Coral reefs cover less than 1% of the ocean floor but support approximately 25% of all marine species. In Batangas Bay, decades of overfishing, sedimentation from coastal development, and recurring thermal bleaching events have reduced live coral cover at some sites from above 60% to below 15%. Restoration is not optional — it is urgent.
Our Nursery Method
Casa Escondida operates a mid-water coral nursery at 8 metres depth, 50 metres off our dive jetty. Coral fragments (3–5 cm) are collected from naturally broken pieces and attached to PVC tree frames where they grow to transplantable size over 6–12 months. The nursery currently holds approximately 400 fragments across six coral genera.
2025 Outplanting Results
- Total fragments outplanted: 680 across three sites (Ligaya's Garden, Twin Rocks, and a restoration site at Cathedral).
- Survival rate at 6 months: 74% — consistent with published benchmarks for branching Acropora in tropical environments.
- Top-performing species: Pocillopora damicornis (cauliflower coral) with 88% survival; Seriatopora hystrix with 81%.

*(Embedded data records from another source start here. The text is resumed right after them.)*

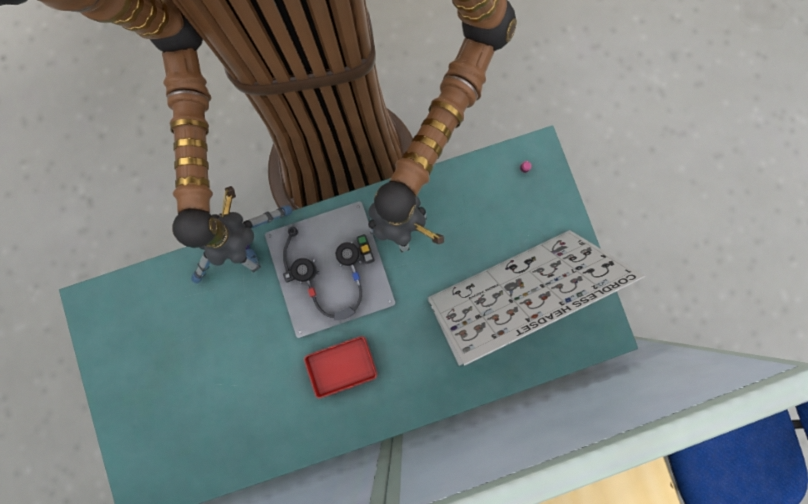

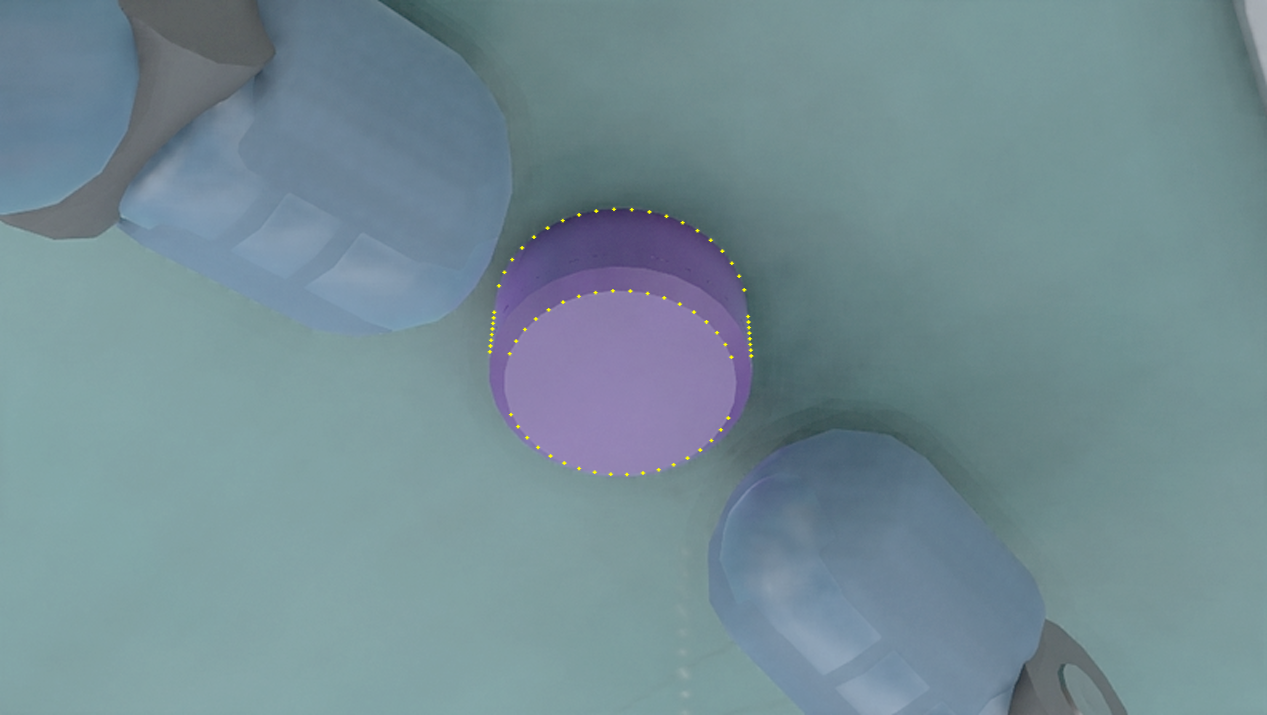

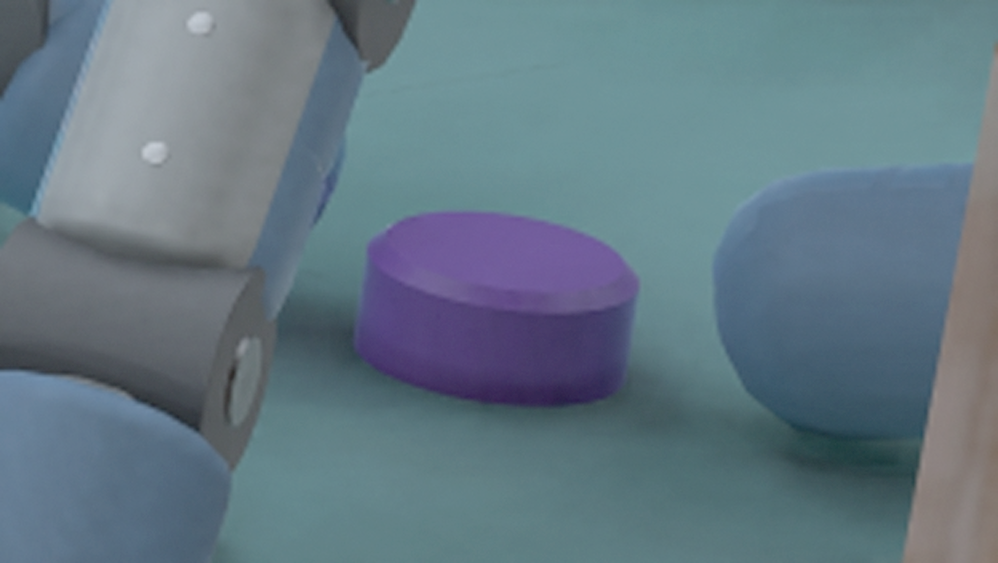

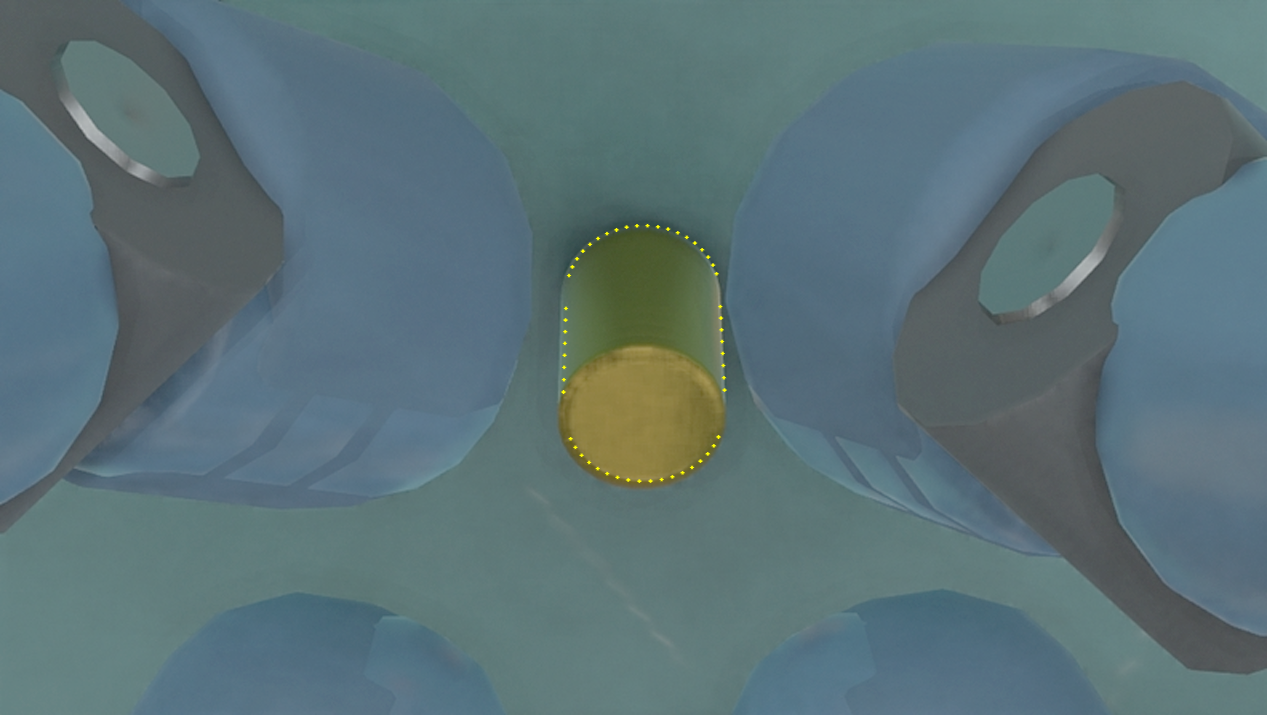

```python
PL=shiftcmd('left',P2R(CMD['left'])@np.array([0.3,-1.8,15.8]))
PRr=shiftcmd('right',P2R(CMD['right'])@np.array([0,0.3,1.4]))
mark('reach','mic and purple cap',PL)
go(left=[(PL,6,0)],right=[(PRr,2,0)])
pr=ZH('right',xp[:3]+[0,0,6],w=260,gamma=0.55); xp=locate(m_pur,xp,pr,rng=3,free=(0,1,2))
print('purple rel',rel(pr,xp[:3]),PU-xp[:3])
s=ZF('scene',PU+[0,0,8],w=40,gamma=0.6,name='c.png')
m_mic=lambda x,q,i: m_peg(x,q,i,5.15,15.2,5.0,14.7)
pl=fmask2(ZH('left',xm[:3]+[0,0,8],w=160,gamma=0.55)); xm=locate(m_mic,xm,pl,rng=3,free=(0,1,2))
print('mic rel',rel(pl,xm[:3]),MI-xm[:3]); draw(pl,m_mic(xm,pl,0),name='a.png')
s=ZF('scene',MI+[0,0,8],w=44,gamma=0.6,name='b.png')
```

- 2025 bleaching impact: The El Niño-linked thermal event of August–September 2025 caused partial bleaching in 22% of outplanted fragments at Ligaya's Garden, with full mortality in approximately 8%.
How Guests Can Participate
Our coral adoption programme allows guests to sponsor a fragment for ₱500. Your fragment is tagged with a numbered tile, photographed at time of planting, and you receive a 6-month follow-up photo by email. Groups of 4+ can join a guided outplanting dive where you place fragments personally under instructor supervision — one of the most meaningful activities available at the resort.
2026 goal: 1,000 fragments outplanted at five sites, including our first deep-water planting at 18 m using slow-growing massive coral genera less vulnerable to thermal stress.